井上卓也
ステレオサウンド 55号(1980年6月発行)
特集・「’80ベストバイコンポ209選」より
アームレス型プレーヤーは、システムというよりは、ハーフメイドのカスタム型だ。
したがって、システムとするためには、トーンアームを選択しなければならないが、使用カートリッジの幅を考えれば、予想よりもその選択範囲は狭いのが現実である。
カートリッジとトーンアームを分割した現在の使用法は、各種のカートリッジを任意に選択し、交換して使うためには使いやすいが、反面において、特定のカートリッジの性能を充分に引出すためには、そのカートリッジに適合したアームは一種類に限定されるという基本に反することになる。
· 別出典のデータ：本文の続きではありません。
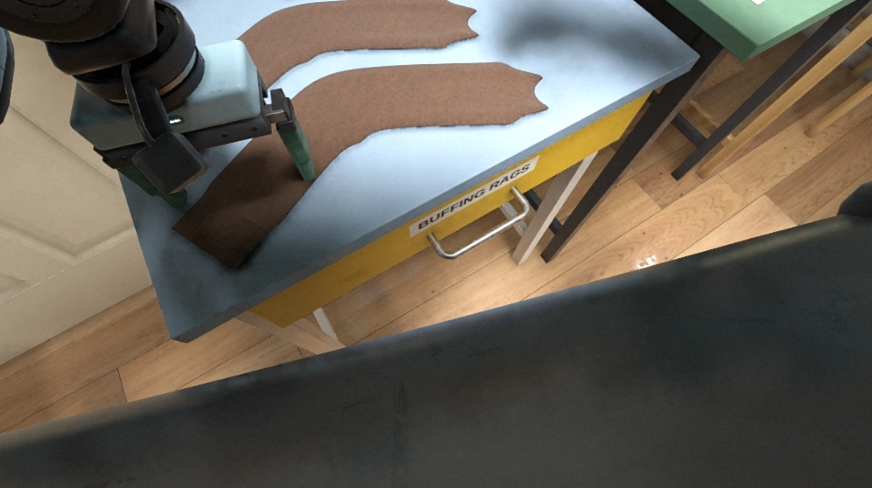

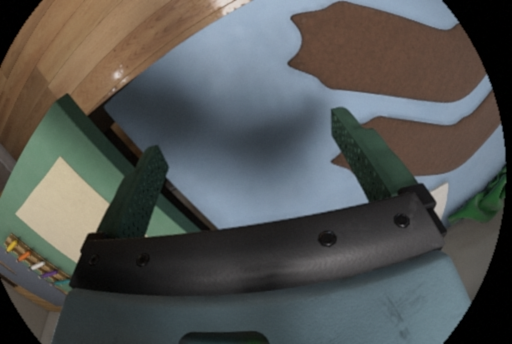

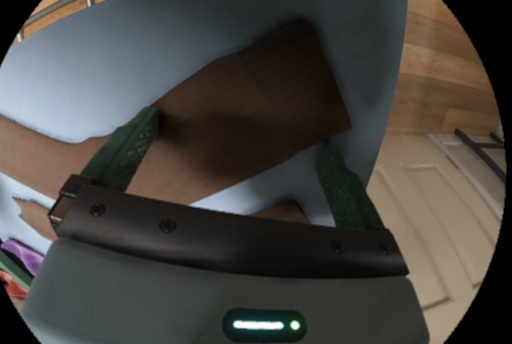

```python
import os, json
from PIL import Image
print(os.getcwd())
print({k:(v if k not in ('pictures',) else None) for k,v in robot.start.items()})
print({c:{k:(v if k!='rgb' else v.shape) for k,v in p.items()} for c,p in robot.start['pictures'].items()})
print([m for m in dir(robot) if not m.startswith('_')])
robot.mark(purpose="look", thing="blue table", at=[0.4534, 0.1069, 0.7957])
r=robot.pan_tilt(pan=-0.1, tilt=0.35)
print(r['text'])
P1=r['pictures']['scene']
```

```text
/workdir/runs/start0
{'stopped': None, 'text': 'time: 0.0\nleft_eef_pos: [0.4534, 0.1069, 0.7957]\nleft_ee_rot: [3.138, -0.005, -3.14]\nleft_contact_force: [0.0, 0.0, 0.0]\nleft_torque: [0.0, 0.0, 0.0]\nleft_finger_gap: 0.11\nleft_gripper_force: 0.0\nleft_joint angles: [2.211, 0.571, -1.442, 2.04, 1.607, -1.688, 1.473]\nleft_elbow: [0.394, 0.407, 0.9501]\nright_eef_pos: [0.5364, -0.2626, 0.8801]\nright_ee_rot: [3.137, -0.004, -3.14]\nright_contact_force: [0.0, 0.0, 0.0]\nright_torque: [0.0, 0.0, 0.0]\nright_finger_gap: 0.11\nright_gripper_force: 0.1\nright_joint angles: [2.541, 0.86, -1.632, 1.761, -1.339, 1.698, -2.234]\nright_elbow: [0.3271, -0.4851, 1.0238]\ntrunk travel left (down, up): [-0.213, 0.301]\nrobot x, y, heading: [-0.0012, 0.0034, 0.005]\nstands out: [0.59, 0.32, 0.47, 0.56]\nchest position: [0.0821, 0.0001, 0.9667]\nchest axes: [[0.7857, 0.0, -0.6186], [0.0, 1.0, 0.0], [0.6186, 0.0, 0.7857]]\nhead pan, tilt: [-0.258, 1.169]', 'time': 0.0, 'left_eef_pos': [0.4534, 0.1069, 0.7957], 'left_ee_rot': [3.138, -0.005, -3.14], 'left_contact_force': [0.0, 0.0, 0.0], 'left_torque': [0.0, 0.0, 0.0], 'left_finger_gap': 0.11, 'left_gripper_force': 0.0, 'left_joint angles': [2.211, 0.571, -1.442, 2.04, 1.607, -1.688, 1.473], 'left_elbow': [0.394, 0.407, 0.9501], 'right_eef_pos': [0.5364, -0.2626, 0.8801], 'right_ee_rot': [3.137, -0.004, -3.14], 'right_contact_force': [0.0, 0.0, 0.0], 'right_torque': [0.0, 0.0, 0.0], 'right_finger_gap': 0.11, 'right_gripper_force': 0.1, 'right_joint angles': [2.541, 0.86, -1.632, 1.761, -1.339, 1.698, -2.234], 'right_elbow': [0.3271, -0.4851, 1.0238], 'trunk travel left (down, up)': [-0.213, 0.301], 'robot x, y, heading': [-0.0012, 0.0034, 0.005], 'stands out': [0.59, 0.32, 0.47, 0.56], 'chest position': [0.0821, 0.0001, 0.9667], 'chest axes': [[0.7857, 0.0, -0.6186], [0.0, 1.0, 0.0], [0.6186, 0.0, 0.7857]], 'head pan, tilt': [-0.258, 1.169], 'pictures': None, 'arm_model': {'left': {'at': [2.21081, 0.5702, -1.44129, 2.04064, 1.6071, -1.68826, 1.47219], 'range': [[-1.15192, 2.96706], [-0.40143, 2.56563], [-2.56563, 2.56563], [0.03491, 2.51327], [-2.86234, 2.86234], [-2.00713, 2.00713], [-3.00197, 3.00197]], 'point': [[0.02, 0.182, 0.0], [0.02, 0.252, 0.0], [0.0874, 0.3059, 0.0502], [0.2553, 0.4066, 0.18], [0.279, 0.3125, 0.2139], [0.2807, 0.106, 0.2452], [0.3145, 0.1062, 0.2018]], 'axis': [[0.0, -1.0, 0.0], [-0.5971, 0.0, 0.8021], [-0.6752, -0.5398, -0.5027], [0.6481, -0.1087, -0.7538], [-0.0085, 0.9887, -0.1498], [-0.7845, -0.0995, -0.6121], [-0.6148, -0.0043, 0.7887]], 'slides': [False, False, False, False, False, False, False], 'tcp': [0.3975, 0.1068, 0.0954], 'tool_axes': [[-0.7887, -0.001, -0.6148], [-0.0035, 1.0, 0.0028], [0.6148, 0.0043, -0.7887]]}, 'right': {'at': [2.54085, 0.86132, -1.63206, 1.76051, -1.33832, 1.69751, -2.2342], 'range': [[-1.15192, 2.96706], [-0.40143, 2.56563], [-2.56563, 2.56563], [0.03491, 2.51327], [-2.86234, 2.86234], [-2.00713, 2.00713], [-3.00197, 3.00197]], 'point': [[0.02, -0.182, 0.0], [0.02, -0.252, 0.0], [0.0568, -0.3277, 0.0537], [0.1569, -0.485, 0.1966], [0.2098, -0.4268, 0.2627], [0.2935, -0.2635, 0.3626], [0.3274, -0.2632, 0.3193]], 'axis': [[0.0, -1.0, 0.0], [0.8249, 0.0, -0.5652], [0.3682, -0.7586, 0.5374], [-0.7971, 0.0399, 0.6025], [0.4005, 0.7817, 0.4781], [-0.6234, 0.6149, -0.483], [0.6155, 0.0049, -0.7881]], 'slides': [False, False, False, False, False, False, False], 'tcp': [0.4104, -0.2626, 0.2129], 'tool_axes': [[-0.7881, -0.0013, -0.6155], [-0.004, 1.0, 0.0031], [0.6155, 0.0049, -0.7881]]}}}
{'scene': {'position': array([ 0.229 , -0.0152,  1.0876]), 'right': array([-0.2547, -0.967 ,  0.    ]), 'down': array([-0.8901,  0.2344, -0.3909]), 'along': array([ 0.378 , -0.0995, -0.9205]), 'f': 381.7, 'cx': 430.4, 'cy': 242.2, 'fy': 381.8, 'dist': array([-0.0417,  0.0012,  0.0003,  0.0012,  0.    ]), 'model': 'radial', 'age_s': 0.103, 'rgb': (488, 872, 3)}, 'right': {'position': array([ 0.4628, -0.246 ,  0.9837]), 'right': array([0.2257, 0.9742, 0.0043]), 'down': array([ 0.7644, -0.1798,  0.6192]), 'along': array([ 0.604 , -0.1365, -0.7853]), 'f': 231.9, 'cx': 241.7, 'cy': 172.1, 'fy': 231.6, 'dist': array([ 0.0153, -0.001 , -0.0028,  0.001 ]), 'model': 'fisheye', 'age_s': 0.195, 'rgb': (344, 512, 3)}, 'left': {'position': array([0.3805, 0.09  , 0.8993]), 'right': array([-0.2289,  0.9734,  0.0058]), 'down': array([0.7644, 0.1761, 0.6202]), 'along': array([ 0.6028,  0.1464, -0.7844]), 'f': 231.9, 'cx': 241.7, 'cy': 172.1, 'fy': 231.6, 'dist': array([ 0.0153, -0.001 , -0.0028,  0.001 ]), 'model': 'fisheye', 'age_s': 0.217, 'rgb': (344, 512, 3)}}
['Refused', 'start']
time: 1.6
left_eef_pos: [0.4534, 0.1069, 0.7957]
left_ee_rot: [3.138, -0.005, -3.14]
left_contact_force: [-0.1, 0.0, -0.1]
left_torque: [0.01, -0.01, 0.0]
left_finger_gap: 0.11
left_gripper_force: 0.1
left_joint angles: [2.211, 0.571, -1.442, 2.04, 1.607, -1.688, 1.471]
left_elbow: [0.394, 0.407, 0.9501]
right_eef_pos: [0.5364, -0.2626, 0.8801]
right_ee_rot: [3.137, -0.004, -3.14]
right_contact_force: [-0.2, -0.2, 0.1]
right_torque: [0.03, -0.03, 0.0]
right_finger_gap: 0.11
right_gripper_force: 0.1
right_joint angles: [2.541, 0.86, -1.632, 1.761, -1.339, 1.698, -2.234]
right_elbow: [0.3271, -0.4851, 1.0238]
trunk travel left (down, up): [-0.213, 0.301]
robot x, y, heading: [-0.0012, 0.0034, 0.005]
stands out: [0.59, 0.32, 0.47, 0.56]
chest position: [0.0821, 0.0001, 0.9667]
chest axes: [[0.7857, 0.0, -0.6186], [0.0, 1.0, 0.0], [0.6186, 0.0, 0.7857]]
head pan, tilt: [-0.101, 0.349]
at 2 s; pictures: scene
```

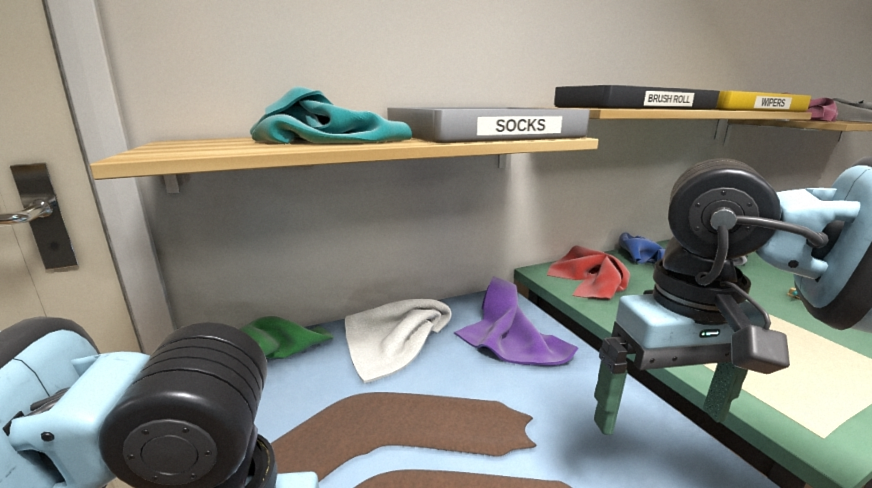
つまり、汎用型としてアームを選べば既製のプレーヤーシステム同様に中量級のユニバーサル型を選ぶしかないわけだ。
アームレス型プレーヤーを活かす使用法は、複数個のアームか、各種のアーム部分やパイプ部分が交換できるマルチアームを組み合わせ、使用カートリッジにマッチしたアームを選んで、既製システムでは得られない、それぞれのカートリッジの性能・音質をフルに引出した、ディスクオーディオならではの独特の世界を楽しむことである。